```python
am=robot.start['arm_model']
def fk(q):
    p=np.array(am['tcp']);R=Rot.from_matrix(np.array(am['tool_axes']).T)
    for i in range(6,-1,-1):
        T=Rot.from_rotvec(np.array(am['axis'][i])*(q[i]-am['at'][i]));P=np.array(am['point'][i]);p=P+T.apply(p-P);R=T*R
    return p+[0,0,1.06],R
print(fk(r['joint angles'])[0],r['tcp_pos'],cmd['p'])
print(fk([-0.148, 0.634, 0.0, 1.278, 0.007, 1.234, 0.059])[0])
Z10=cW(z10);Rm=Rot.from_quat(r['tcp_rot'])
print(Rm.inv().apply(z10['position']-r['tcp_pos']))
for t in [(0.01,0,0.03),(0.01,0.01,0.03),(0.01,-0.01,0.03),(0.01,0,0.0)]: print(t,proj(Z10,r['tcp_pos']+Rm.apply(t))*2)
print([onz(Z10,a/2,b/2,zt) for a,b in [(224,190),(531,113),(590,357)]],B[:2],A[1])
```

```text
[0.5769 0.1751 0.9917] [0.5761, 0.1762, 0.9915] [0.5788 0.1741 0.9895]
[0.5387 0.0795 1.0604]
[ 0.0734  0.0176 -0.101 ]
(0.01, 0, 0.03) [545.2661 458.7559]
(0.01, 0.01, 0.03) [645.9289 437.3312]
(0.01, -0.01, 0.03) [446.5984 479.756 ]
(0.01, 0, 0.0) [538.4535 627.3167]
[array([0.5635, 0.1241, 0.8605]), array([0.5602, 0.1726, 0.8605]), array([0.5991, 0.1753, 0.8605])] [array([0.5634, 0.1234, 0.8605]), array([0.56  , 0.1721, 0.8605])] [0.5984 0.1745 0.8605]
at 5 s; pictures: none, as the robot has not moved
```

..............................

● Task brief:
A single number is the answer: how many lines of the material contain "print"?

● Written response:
5